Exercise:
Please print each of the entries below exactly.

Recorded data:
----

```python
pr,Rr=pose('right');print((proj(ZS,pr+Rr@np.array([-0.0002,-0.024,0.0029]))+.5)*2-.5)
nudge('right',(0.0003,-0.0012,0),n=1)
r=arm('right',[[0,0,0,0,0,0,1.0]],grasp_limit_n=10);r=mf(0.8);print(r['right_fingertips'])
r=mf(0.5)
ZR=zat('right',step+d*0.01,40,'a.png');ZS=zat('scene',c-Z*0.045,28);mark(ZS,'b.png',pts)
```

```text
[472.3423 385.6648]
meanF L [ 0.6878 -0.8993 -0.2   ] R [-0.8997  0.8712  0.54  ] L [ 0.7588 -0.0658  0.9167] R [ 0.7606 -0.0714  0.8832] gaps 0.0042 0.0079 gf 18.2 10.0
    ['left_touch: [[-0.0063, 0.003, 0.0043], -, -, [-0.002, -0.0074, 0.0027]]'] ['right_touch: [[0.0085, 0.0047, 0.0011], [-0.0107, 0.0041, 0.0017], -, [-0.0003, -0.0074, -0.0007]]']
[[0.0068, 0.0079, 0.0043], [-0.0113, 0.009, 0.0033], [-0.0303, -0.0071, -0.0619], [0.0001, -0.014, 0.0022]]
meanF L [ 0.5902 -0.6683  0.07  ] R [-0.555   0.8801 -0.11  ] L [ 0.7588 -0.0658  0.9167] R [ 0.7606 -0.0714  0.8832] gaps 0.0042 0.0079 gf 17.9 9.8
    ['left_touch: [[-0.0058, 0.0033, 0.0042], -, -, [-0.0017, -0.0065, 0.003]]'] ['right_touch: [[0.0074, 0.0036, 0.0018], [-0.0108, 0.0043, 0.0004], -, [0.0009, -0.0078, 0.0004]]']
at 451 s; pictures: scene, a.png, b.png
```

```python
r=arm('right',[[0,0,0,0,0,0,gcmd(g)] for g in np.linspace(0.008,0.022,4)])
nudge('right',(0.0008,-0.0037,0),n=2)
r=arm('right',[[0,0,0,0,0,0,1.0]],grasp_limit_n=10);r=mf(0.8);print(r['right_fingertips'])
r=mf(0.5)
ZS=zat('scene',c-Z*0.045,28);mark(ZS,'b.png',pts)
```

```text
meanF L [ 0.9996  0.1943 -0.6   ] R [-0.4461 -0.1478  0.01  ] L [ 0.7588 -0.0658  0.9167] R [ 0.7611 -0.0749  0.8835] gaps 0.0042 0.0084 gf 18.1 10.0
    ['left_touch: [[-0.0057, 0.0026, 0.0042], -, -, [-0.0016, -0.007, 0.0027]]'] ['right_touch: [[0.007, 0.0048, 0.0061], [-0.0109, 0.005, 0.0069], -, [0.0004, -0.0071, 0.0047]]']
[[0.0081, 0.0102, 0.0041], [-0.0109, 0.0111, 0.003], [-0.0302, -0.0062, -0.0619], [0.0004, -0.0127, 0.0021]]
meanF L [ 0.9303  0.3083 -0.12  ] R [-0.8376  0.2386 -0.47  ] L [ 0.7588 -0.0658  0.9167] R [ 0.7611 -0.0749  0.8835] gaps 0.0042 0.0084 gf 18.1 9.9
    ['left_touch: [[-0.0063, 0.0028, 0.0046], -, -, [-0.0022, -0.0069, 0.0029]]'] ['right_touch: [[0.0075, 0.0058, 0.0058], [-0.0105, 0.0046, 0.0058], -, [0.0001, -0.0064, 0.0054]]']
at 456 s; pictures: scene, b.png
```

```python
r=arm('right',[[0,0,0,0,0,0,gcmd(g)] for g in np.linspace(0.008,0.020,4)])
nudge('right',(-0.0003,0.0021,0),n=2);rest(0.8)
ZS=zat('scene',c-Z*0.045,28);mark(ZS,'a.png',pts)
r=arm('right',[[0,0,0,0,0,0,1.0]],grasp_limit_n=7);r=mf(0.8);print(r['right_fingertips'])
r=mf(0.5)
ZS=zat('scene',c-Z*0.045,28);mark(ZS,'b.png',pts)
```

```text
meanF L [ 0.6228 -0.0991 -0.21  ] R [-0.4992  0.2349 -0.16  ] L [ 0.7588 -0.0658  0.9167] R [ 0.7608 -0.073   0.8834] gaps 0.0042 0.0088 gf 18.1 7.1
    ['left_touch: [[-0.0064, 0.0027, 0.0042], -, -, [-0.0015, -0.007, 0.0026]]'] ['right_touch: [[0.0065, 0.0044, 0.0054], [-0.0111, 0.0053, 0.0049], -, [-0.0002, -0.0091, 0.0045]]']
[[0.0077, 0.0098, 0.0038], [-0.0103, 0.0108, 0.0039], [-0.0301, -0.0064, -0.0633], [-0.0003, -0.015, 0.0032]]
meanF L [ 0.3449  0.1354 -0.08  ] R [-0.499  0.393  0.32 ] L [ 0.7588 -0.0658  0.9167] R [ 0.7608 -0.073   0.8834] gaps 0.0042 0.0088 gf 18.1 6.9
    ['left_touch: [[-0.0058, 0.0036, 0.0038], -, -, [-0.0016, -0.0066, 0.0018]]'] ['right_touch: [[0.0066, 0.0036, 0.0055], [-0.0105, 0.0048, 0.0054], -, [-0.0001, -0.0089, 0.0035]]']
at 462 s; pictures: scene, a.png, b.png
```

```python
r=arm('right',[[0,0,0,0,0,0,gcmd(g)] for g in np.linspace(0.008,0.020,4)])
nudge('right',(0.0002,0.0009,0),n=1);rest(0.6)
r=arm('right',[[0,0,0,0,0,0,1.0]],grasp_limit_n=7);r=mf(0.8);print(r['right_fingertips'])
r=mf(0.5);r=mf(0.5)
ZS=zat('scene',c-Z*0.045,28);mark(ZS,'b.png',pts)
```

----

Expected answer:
```python
pr,Rr=pose('right');print((proj(ZS,pr+Rr@np.array([-0.0002,-0.024,0.0029]))+.5)*2-.5)
nudge('right',(0.0003,-0.0012,0),n=1)
r=arm('right',[[0,0,0,0,0,0,1.0]],grasp_limit_n=10);r=mf(0.8);print(r['right_fingertips'])
r=mf(0.5)
ZR=zat('right',step+d*0.01,40,'a.png');ZS=zat('scene',c-Z*0.045,28);mark(ZS,'b.png',pts)
```

```text
[472.3423 385.6648]
meanF L [ 0.6878 -0.8993 -0.2   ] R [-0.8997  0.8712  0.54  ] L [ 0.7588 -0.0658  0.9167] R [ 0.7606 -0.0714  0.8832] gaps 0.0042 0.0079 gf 18.2 10.0
    ['left_touch: [[-0.0063, 0.003, 0.0043], -, -, [-0.002, -0.0074, 0.0027]]'] ['right_touch: [[0.0085, 0.0047, 0.0011], [-0.0107, 0.0041, 0.0017], -, [-0.0003, -0.0074, -0.0007]]']
[[0.0068, 0.0079, 0.0043], [-0.0113, 0.009, 0.0033], [-0.0303, -0.0071, -0.0619], [0.0001, -0.014, 0.0022]]
meanF L [ 0.5902 -0.6683  0.07  ] R [-0.555   0.8801 -0.11  ] L [ 0.7588 -0.0658  0.9167] R [ 0.7606 -0.0714  0.8832] gaps 0.0042 0.0079 gf 17.9 9.8
    ['left_touch: [[-0.0058, 0.0033, 0.0042], -, -, [-0.0017, -0.0065, 0.003]]'] ['right_touch: [[0.0074, 0.0036, 0.0018], [-0.0108, 0.0043, 0.0004], -, [0.0009, -0.0078, 0.0004]]']
at 451 s; pictures: scene, a.png, b.png
```

```python
r=arm('right',[[0,0,0,0,0,0,gcmd(g)] for g in np.linspace(0.008,0.022,4)])
nudge('right',(0.0008,-0.0037,0),n=2)
r=arm('right',[[0,0,0,0,0,0,1.0]],grasp_limit_n=10);r=mf(0.8);print(r['right_fingertips'])
r=mf(0.5)
ZS=zat('scene',c-Z*0.045,28);mark(ZS,'b.png',pts)
```

```text
meanF L [ 0.9996  0.1943 -0.6   ] R [-0.4461 -0.1478  0.01  ] L [ 0.7588 -0.0658  0.9167] R [ 0.7611 -0.0749  0.8835] gaps 0.0042 0.0084 gf 18.1 10.0
    ['left_touch: [[-0.0057, 0.0026, 0.0042], -, -, [-0.0016, -0.007, 0.0027]]'] ['right_touch: [[0.007, 0.0048, 0.0061], [-0.0109, 0.005, 0.0069], -, [0.0004, -0.0071, 0.0047]]']
[[0.0081, 0.0102, 0.0041], [-0.0109, 0.0111, 0.003], [-0.0302, -0.0062, -0.0619], [0.0004, -0.0127, 0.0021]]
meanF L [ 0.9303  0.3083 -0.12  ] R [-0.8376  0.2386 -0.47  ] L [ 0.7588 -0.0658  0.9167] R [ 0.7611 -0.0749  0.8835] gaps 0.0042 0.0084 gf 18.1 9.9
    ['left_touch: [[-0.0063, 0.0028, 0.0046], -, -, [-0.0022, -0.0069, 0.0029]]'] ['right_touch: [[0.0075, 0.0058, 0.0058], [-0.0105, 0.0046, 0.0058], -, [0.0001, -0.0064, 0.0054]]']
at 456 s; pictures: scene, b.png
```

```python
r=arm('right',[[0,0,0,0,0,0,gcmd(g)] for g in np.linspace(0.008,0.020,4)])
nudge('right',(-0.0003,0.0021,0),n=2);rest(0.8)
ZS=zat('scene',c-Z*0.045,28);mark(ZS,'a.png',pts)
r=arm('right',[[0,0,0,0,0,0,1.0]],grasp_limit_n=7);r=mf(0.8);print(r['right_fingertips'])
r=mf(0.5)
ZS=zat('scene',c-Z*0.045,28);mark(ZS,'b.png',pts)
```

```text
meanF L [ 0.6228 -0.0991 -0.21  ] R [-0.4992  0.2349 -0.16  ] L [ 0.7588 -0.0658  0.9167] R [ 0.7608 -0.073   0.8834] gaps 0.0042 0.0088 gf 18.1 7.1
    ['left_touch: [[-0.0064, 0.0027, 0.0042], -, -, [-0.0015, -0.007, 0.0026]]'] ['right_touch: [[0.0065, 0.0044, 0.0054], [-0.0111, 0.0053, 0.0049], -, [-0.0002, -0.0091, 0.0045]]']
[[0.0077, 0.0098, 0.0038], [-0.0103, 0.0108, 0.0039], [-0.0301, -0.0064, -0.0633], [-0.0003, -0.015, 0.0032]]
meanF L [ 0.3449  0.1354 -0.08  ] R [-0.499  0.393  0.32 ] L [ 0.7588 -0.0658  0.9167] R [ 0.7608 -0.073   0.8834] gaps 0.0042 0.0088 gf 18.1 6.9
    ['left_touch: [[-0.0058, 0.0036, 0.0038], -, -, [-0.0016, -0.0066, 0.0018]]'] ['right_touch: [[0.0066, 0.0036, 0.0055], [-0.0105, 0.0048, 0.0054], -, [-0.0001, -0.0089, 0.0035]]']
at 462 s; pictures: scene, a.png, b.png
```

```python
r=arm('right',[[0,0,0,0,0,0,gcmd(g)] for g in np.linspace(0.008,0.020,4)])
nudge('right',(0.0002,0.0009,0),n=1);rest(0.6)
r=arm('right',[[0,0,0,0,0,0,1.0]],grasp_limit_n=7);r=mf(0.8);print(r['right_fingertips'])
r=mf(0.5);r=mf(0.5)
ZS=zat('scene',c-Z*0.045,28);mark(ZS,'b.png',pts)
```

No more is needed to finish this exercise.